- Paulo Andrés de Matos Villalva (Amaweks). O Boi Fantasma, 2014. Disponível em: https://diarioartografico.blogspot.com/2014/04/apropriacao.html?fbclid=IwAR1migQtQXFwSLrOh9HNJMtW6FYMeNjIzv42uA96QYF-Jh5frn-FW0Q3e-Q |
"Oioioiô, com você eu me abro.
Oioioiô, como tudo é tão triste!
Pra que foram inventar o diabo?
Agora ele pensa que existe."
- Zumbi do Mato. Meu filho diferente, 2005.
Era sábado. Estava calor e ele decidiu tentar dormir um pouco. Deu mais um pega e deitou na areia.
Fechou os olhos. A luz do sol entrou pelas suas pálpebras apesar das lentes dos óculos escuros. Ao longe, o som das ondas, um vendedor ambulante e banhistas. O vento era uma brisa suave.
Viu formas em meio à vermelhidão clara do seu interior. Pontos brilhantes e escuros que passavam por dentro dos seus globos oculares. Algumas dessas figuras lembravam minúsculas moscas voando de um lado para o outro. Outras, parecendo pequenos bastonetes lembravam criaturas microscópicas de gravuras de velhos livros didáticos.

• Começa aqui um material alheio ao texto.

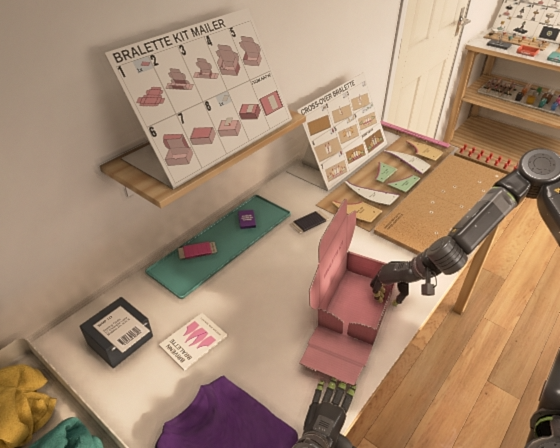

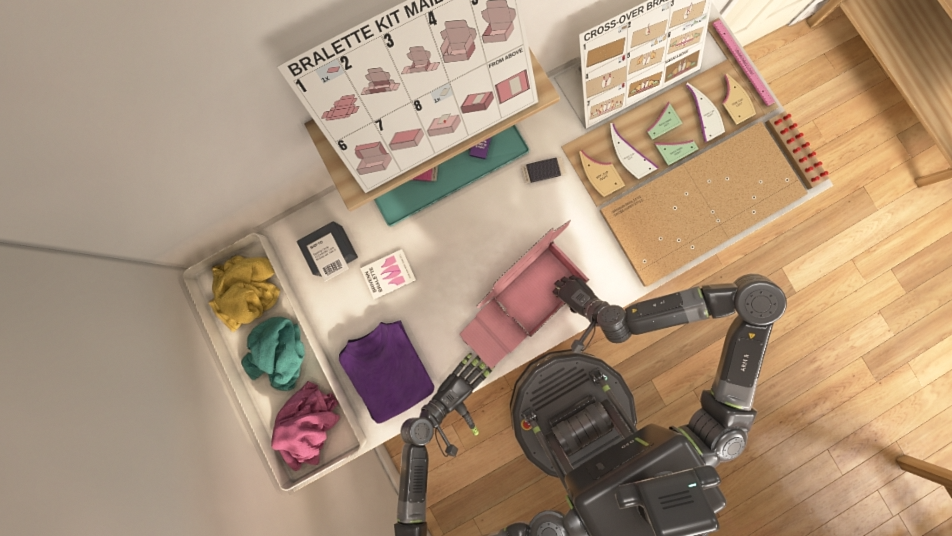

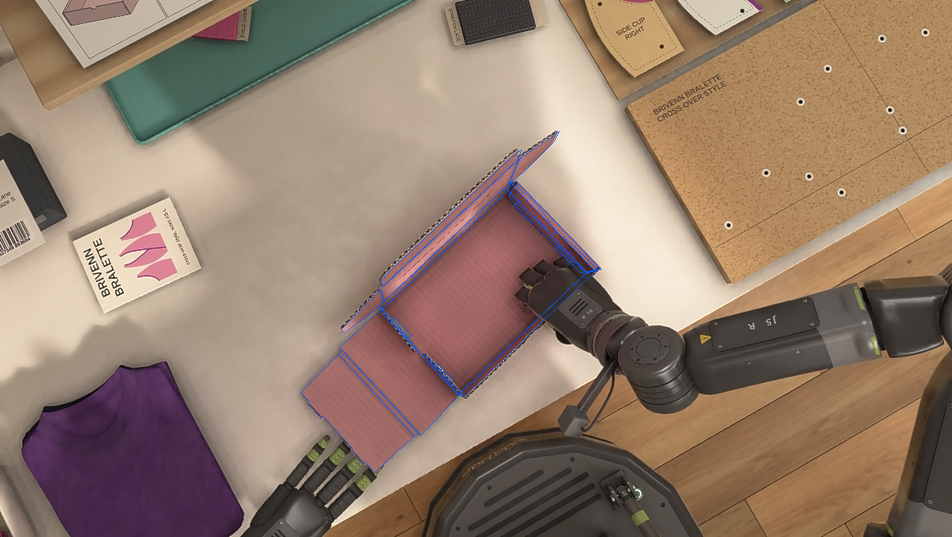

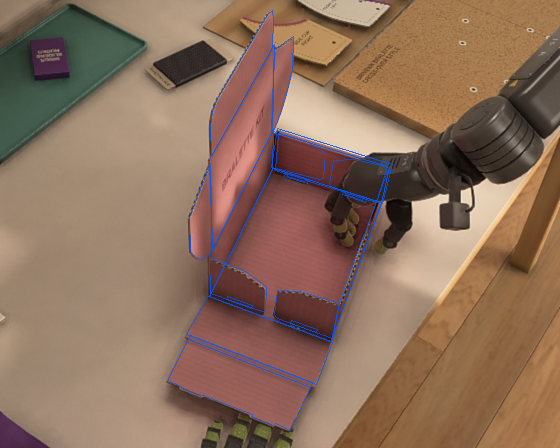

As coisinhas passavam apressadas diante dos seus olhos. Algumas movimentavam-se de forma confusa, mas não pareciam agir aleatoriamente. Elas pareciam conscientes.

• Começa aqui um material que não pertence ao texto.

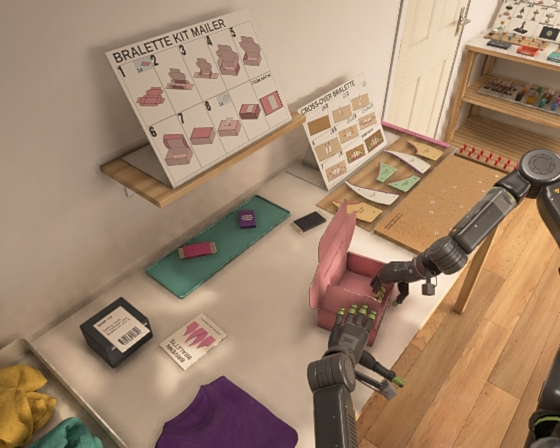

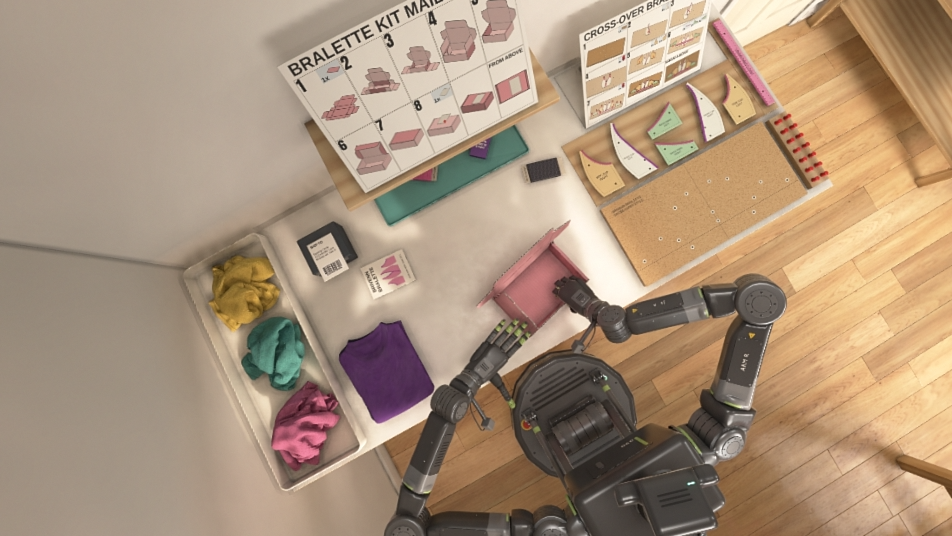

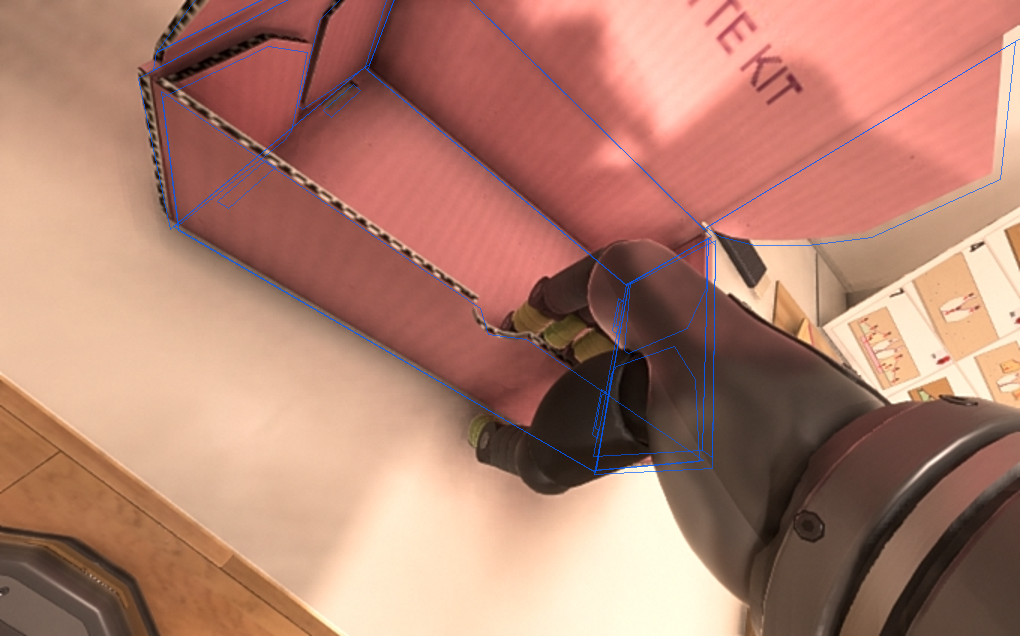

Um dos seres parou e permaneceu flutuando em meio à vermelhidão e ao caos.
Uma espécie água-viva.
Fluorescente.
Com cérebro.
E olhos.
Ele a reconheceu.
Guarde esse entendimento: Há o Mundo e Extramundos.
Ela não falava. Apenas fazia-se compreender.

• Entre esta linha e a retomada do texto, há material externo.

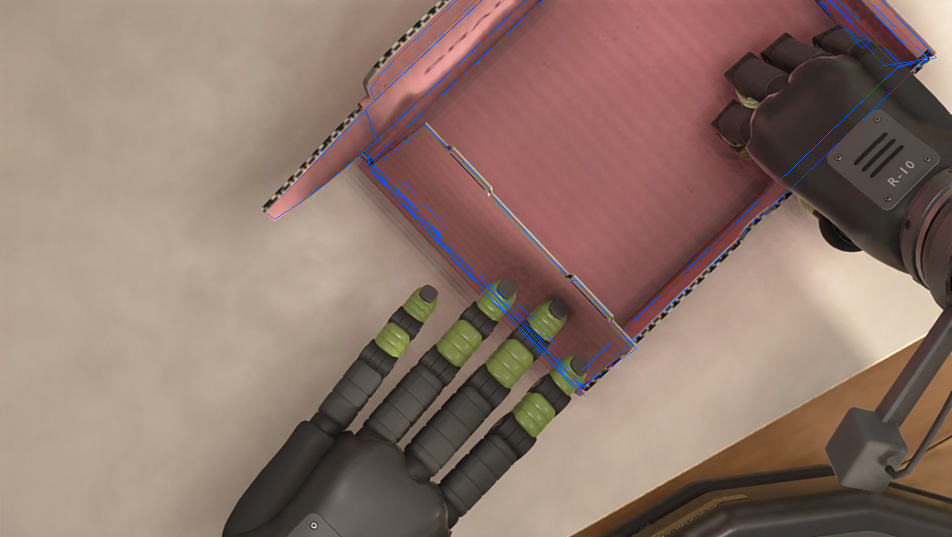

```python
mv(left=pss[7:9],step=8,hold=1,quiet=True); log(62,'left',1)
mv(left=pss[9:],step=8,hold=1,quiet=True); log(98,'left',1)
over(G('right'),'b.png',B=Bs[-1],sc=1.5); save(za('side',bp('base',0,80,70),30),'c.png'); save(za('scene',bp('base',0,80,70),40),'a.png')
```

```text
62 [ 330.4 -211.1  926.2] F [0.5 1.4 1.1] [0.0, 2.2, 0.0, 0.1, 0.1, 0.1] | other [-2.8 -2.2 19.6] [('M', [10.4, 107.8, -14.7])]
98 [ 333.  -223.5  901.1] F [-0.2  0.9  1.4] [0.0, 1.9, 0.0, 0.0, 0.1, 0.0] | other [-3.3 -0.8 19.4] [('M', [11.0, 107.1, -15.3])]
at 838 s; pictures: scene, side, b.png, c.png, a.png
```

Vocês habitam o primeiro, nós, os outros.
Foi um amigo artista plástico que lhe apresentou pela primeira vez aquela imagem.
Nesses lugares que existem para além do que os seres humanos definem como espaço, tempo, matéria e energia, se constituem forças autônomas e que se nutrem de tudo aquilo que nasce e emana das suas vidas interiores e corpóreas: medos, desejos, ódios, amores, saudades, memórias... Essas forças somos nós.
- Cara, de onde tu tirou essa pintura?
Somos os produtos das suas experiências no seu plano de realidade.
- Humm... Acho que eu andava com a ideia de criar uma espécie de bestiário da Ilha. Como os dos livros medievais, ou dos jogos de RPG, saca? Só que com elementos daqui.
Uma vez formadas, passamos a agir como qualquer outro ser vivente. Buscamos continuar existindo. Queremos continuar sendo.
- Interessante essa ideia.
Cada lembrança, fantasia, sonho tem sua origem nas suas pequenas e grandes experiências, pessoais e coletivas, e se mantém para além delas. Algumas de nós desaparecem cedo. Quase natimortas. Abortos do pensamento humano.
- Pois é. Acho que pensei na controvérsia sobre origem do boi de mamão, sabe? Tu já deve ter ouvido alguma coisa nesse sentido: tem gente que diz que a origem do personagem é uma, outros dizem que é outra. Rola todo um papo sobre a crença cristã de morte e ressurreição, o lance sincrético dos ídolos de fertilidade...
Outras duram um pouco mais. Às vezes, um dia, dois, alguns anos, uma vida inteira. Todas, no entanto, findam assim que os seus suportes físicos deixam de existir como carne. Nossos irmãos morrem com vocês.
- Sim.
Mas existem outros bem mais longevos. São esses os mais poderosos da nossa espécie.
- Enfim, só sei que, um dia, resolvi criar a minha própria história de origem. Uma história sobre o primeiro “avistamento” de uma criatura dessas.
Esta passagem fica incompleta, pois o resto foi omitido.